Product liability is often invoked in cases involving commercial robots. The main liability regime today is based on negligence: failure to warn, failure to take proper care, or design flaws. Negligence allows for multiple parties to share liability to varying degrees and considers the entire causal chain. In the manufacturing of a robot, several parties are usually involved. If, for example, a robot throws a ball and injures someone, who is responsible? It could be the programmer of the object recognition software, the camera manufacturer, a battery defect, or incorrect instructions given by the owner.
The problem lies in determining what constitutes proper care, foreseeability, and reasonableness. Robots can now learn new ways of interacting with people in complex environments. Robots themselves cannot be held liable for acts or omissions that cause damage to third parties. As for non-contractual liability, Council Directive 85/374/EEC of 25 July 1985 covers only damage caused by manufacturing defects—provided the injured party can prove actual damage, the defect, and a causal link (strict liability or liability without fault). This legal framework does not cover a broad range of modern scenarios and is inadequate for the next generation of robots.

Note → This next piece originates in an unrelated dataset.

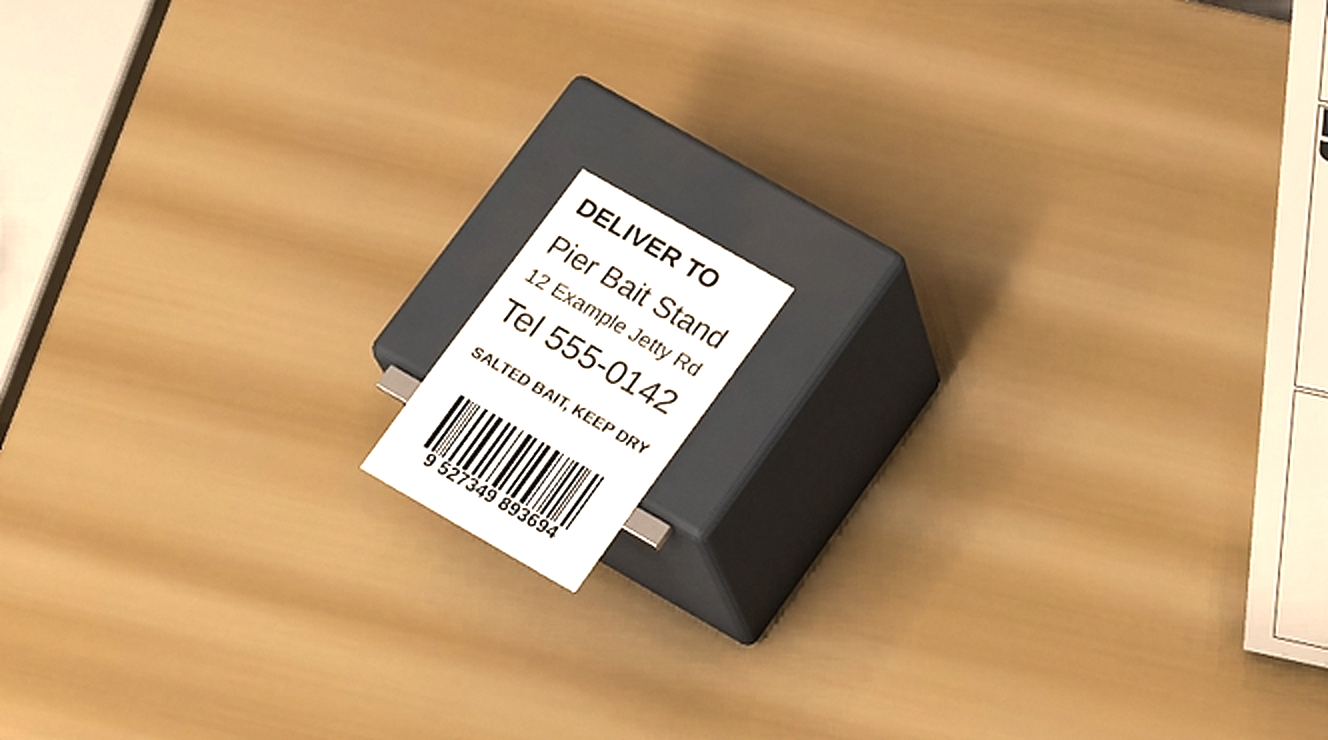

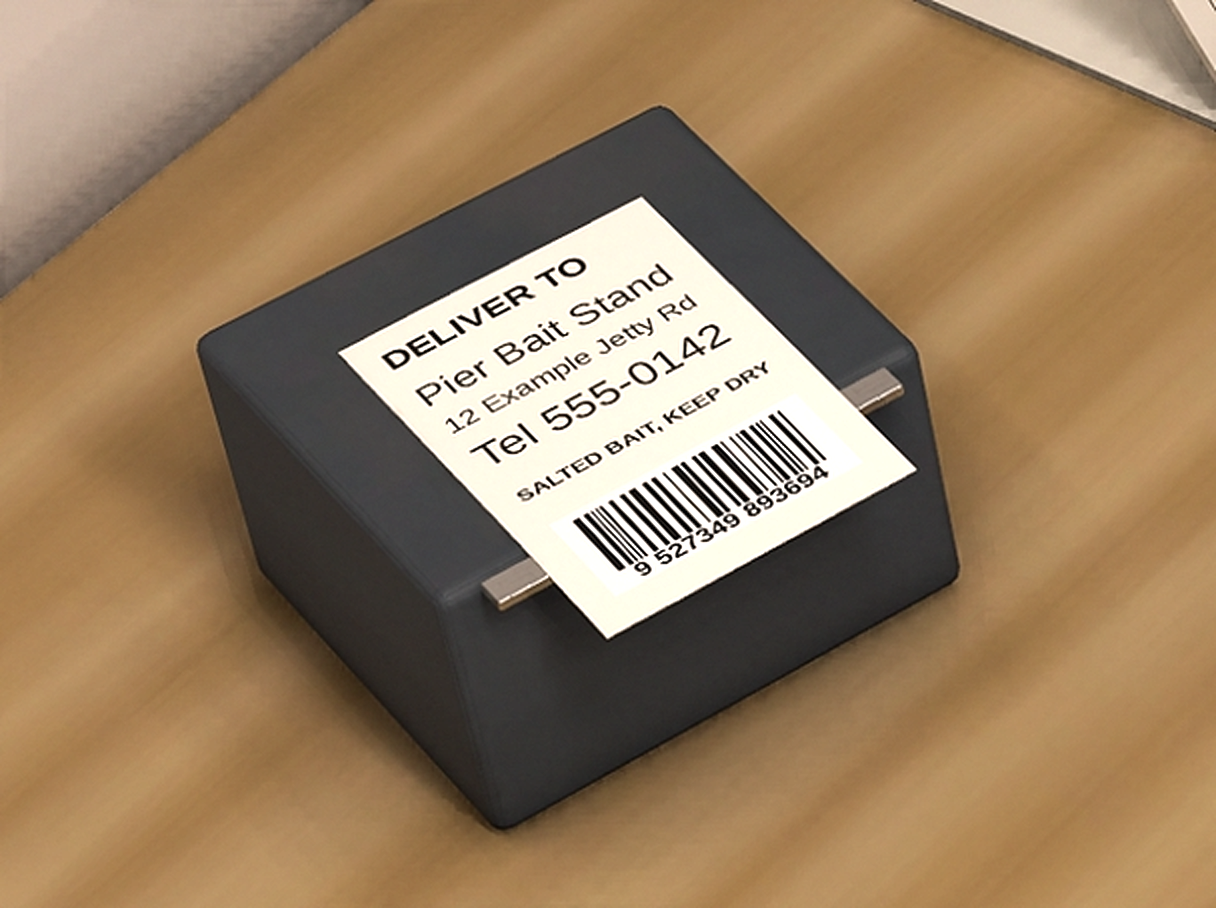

Alternatives to the Current Liability Regime for Robots
Punishment is generally understood as corrective: the wrongdoer repays their debt to society, either financially or through loss of liberty. We cannot apply criminal punishment directly to robots; however, there is criminal law for non-humans—namely, corporations. Corporations have some rights: they can own property, sign contracts, be held liable for negligence, and, in certain cases, be punished for criminal acts or environmental harm. Yet, they cannot be imprisoned.
Corporations are human-created entities recognized by law as artificial persons with attributes of personhood conferred through incorporation by a state agency. Their legal status was designed primarily to facilitate economic transactions and their interactions with the world. In case of an accident, it is not necessary to identify the specific author of the wrongdoing—victims are compensated by the corporation, increasing the likelihood of recovery. Although this regime could be adapted for robots, it does not address the question of consent in the context of sex robots.
Electronic Personhood as a Rational Legal Response
Personhood has been granted to non-human entities—for example, the Whanganui River, certain chimpanzees, or idols in some religions.
People tend to treat humanoid robots more like humans than machines. We may assign greater blame to the creator of a robot that appears human than to one that does not. Humans interact differently with robots that resemble them. Legal personhood includes rights and duties, but it is not equivalent to natural personhood. A juridical person need not be a human being. Legal personhood exists primarily to facilitate economic relationships and judicial proceedings. The physical appearance of a robot should not influence this debate.
Nonetheless, the ideas of consciousness and consent lie at the heart of the controversy. Since it is impossible to confirm the consciousness or awareness of a robot, granting it legal personhood equivalent to a human being cannot be morally or ethically justified.
As previously mentioned, the European Parliament introduced the idea of electronic personhood for robots, which was strongly rejected in an open letter by several AI experts. In April 2018, the EU Commission released a document on AI without mentioning electronic personhood. Despite resistance to granting this status, the growing presence of sex robots and potential advocacy for marriage between humans and robots will demand new forms of legal regulation.